Streamline Student Feedback with a Simple Spreadsheet Tool

'I Like How You… Next Time You Might…'

In a previous post, I discussed how you could begin to create a comment database for streamlining feedback. As teachers, we save, refine, and perfect our lessons, but we forget to streamline, refine, and perfect our feedback. We tend to start from scratch with feedback.

Read How Apple Makes Feedback Easy: Debunking A Myth About Teacher Feedback!

Good news: this post includes a handy downloadable. You will see how the &””& formula brings feedback together and it hopefully will inspire you to explore other ways to enhance your spreadsheets and student learning with this powerful tool. One simple way I use Numbers and spreadsheets to create student feedback is with an “I like how you… Next time you might…” formula, which utilizes a little-known spreadsheet formula, &””&, to bring your comments together.

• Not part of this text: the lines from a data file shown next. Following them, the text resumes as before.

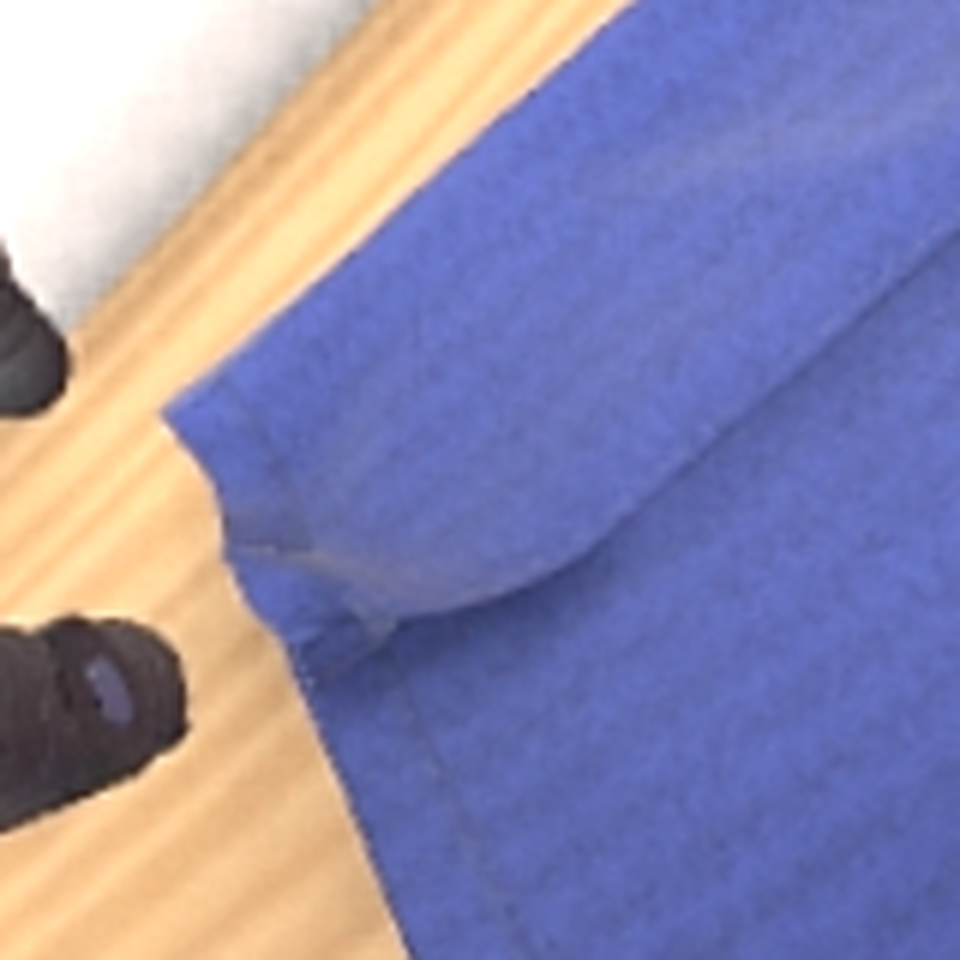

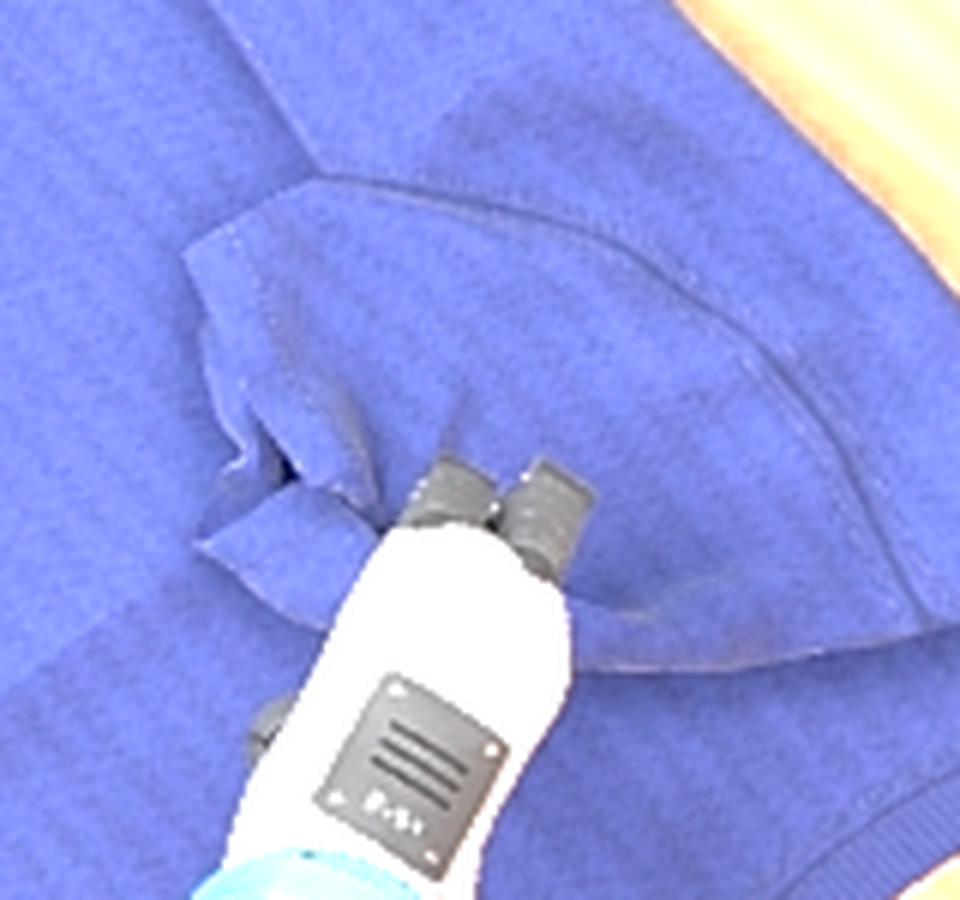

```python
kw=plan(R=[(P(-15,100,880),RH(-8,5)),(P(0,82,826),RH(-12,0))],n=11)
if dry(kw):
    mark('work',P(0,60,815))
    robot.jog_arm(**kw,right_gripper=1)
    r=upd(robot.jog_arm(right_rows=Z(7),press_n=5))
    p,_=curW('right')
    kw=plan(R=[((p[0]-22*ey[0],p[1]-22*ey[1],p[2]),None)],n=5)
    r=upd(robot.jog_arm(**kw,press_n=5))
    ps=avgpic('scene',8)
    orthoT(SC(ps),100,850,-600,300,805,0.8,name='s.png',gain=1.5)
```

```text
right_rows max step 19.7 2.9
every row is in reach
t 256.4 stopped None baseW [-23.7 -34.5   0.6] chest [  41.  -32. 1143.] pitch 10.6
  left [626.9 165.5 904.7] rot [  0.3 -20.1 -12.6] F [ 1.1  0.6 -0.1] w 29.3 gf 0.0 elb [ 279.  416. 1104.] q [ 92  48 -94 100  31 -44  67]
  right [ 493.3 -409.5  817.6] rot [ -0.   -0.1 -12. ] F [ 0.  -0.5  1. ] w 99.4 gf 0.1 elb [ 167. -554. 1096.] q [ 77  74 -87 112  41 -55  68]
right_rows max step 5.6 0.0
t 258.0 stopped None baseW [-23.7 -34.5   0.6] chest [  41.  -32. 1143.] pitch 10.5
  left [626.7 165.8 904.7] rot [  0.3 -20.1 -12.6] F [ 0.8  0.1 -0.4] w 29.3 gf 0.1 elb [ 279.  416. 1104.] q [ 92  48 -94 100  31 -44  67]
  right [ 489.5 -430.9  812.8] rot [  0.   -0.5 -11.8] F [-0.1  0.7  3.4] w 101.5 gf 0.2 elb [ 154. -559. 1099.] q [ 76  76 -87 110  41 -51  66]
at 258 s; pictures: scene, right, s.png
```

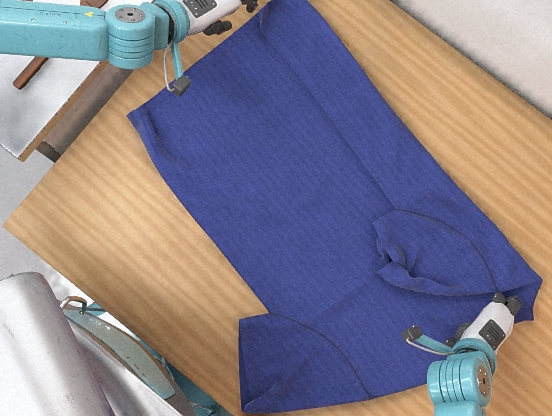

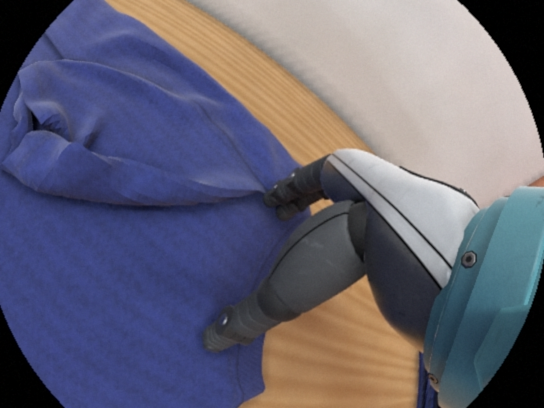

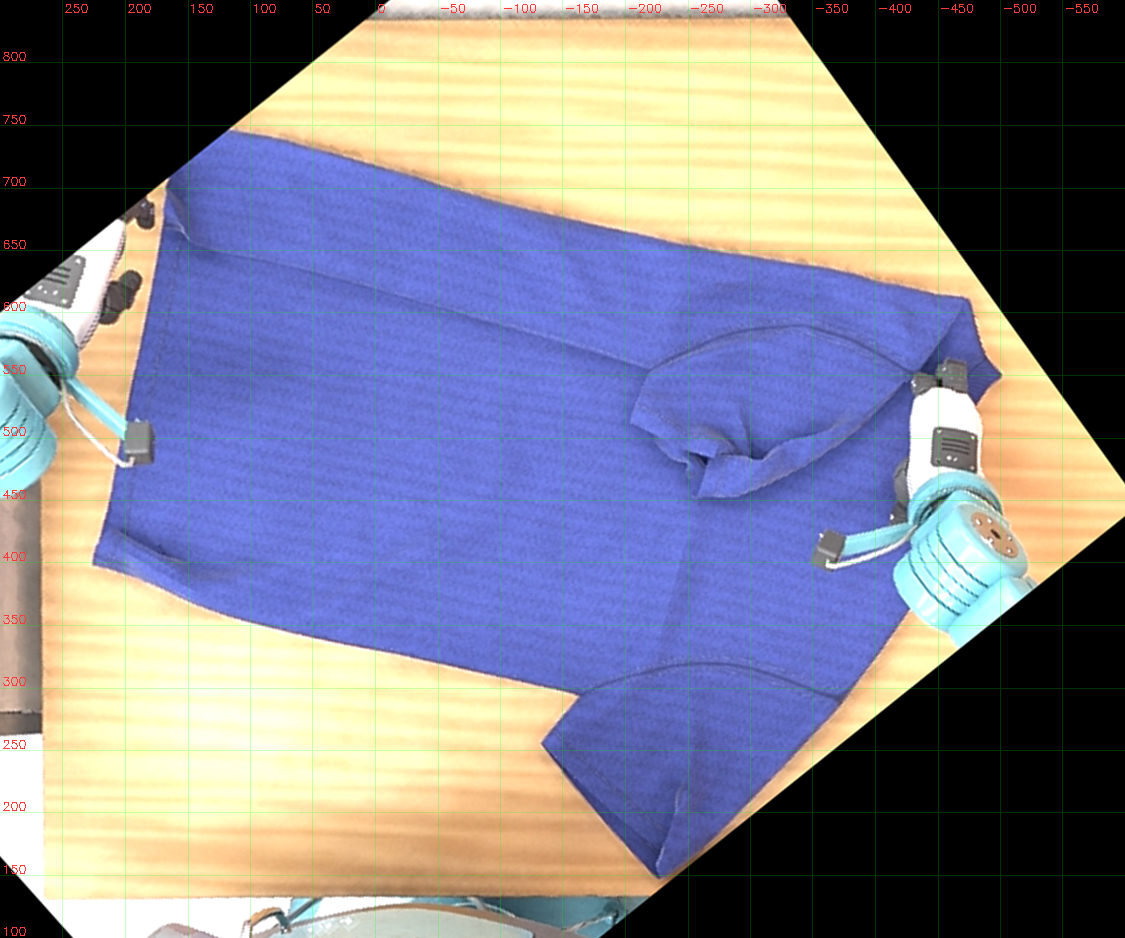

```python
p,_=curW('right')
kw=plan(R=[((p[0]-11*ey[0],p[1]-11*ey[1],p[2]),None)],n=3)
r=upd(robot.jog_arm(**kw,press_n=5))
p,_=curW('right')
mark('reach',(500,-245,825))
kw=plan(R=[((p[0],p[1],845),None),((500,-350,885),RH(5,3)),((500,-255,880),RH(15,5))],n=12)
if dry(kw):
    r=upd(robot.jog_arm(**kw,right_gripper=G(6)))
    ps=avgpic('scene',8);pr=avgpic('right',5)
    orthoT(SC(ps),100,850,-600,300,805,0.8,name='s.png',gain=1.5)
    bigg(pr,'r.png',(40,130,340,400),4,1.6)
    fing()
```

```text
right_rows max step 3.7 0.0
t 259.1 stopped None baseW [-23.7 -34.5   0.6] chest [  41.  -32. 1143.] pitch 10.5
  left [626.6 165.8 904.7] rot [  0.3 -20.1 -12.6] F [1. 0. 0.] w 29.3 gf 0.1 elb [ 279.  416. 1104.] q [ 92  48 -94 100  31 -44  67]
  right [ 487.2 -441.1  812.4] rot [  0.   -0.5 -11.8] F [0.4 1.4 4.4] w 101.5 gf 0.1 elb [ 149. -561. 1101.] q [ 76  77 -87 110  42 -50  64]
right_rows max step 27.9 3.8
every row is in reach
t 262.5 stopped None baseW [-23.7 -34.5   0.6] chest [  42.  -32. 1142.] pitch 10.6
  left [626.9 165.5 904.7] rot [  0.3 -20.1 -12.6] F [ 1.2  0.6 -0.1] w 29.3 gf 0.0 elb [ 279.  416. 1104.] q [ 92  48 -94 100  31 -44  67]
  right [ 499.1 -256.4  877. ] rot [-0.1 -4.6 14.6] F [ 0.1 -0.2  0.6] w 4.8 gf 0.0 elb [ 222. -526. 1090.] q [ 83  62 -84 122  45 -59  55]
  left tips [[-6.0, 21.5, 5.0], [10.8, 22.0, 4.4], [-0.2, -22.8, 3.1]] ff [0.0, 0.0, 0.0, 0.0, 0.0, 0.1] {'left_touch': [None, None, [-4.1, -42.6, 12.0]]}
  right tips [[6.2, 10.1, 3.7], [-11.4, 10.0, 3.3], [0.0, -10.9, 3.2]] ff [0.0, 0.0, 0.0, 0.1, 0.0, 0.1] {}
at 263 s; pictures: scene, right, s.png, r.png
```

I Like How You... Next Time You Might...

When giving students constructive criticism, it is important to create a balance. In my classroom, you cannot tell a student what he or she can improve on unless you first point out something to celebrate. This can be a helpful feedback formula for any assignment, but it can be especially helpful for smaller assignments and class presentations that still need feedback. It can also be a great model for students, who can learn to balance constructive criticism with celebrations.

For example, let’s imagine that Bobby is creating a visual for Antoine de Saint-Exupéry’s "The Little Prince."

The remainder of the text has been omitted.